2006/07
全電子式テレビジョン君川 治 14


 電気は他の分野に比べて新しい技術なので、欧米での発明・発見とわが国への技術導入の時間的な差は少ない。更に自主技術開発が進み、八木アンテナやTYK式無線電話装置のように世界に先駆けて開発された技術成果がある。しかし、テレビは欧米の発明と思っている人が多いと思う。
 写真は世界初のテレビジョン映像となった「イ」の字を顕彰するNHK浜松放送会館のテレビ放送開始記念碑。
 高柳健次郎は浜松市の東部、天竜川に近い貧しい家庭で生まれた。自伝によると、尋常小学校の成績は良くないが、習字が上手く、機械類には子供のころから強い興味を抱いていた。手作模型や凧つくりの工夫なども素晴らしかった。
 この光る才能が地域の篤志家、村長、教師などに認められる。父親は尋常小学校で終わらせるつもりが皆の支援で高等小学校に進み、暖かく指導してくれた教師にあこがれて教員になろうと志す。準教員養成所、静岡師範、蔵前高等工業学校の工業教員養成所と進んだその過程で、本人の希望は教師から電気の技術開発へと変化していく。
 卒業の際の教授の訓話が高柳を動かした。「10年後、20年後に役立つ技術を探せ、同じことを10年、20年やれば必ず一角のエンジニアになれる」と。
 高柳は神奈川県立工業高校の教師をしながらアメリカ・イギリス・フランス・ドイツの電気関係雑誌を読み漁った。勿論、その為の語学の勉強に塾や教会などに通った。それらの雑誌から、ラジオ放送で遠くから無線で声が送れる、ドイツでは無線で写真を送受信する電送写真を研究している、などの先端情報を入手した。
 音声や写真が無線で送れるなら、映像だって無線で送れる理屈ではないか。高柳は研究テーマを「無線遠視法」と命名した。それから浜松高等工業に移って、テレビジョン開発の本格的な研究が始まるのである。
 テレビジョンの研究開発は、日本の高柳健次郎のみが行っていたわけではなく、アメリカや欧州各国の技術者も研究していた。彼らの研究は映像を電気信号に変換する方法として、円盤を回転させる方式、鏡を振動させる方式など全て機械式走査であった。高柳は走査線数を増やして且つ明るい映像を得るためには、機械式では実現不可能との理論的検討により、全電子式1本に絞って研究を進める。
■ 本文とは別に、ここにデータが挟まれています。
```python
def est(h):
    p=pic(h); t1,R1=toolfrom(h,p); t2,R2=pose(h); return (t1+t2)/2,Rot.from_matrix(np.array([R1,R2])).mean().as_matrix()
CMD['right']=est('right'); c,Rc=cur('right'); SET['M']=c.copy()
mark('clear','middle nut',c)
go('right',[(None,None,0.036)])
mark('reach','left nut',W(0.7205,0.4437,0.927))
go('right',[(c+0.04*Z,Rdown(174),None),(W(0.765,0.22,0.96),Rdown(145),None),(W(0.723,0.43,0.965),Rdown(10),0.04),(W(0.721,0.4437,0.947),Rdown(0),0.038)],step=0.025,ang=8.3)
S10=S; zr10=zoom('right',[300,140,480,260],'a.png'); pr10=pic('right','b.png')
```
 大正15年(1926)12月25日、大正天皇が崩御された日に、ブラウン管にいろはの「イ」の字を映し出すことに成功した。更に昭和5年に積分方式撮像管を発明し、昭和10年には全電子式テレビジョンを完成して、今日のテレビジョンの基礎技術を確立した。
アメリカRCAのツボルキン博士が、高柳とは全く別個に電子式のテレビジョン方式を研究していた。ブラウン管を使用した映像表示及び蓄積方式撮像管(アイコノスコープ)を発明して日本に特許申請するものの、既に高柳健次郎の発明が特許としてあるのにビックリするのである。
 しかしせっかくの発明も実用化開発は太平洋戦争で中断し、戦後はGHQにより軍事技術につながるとして研究中止とされたため、テレビ放送の開始は昭和28年(1953)まで待たなければならなかったのである。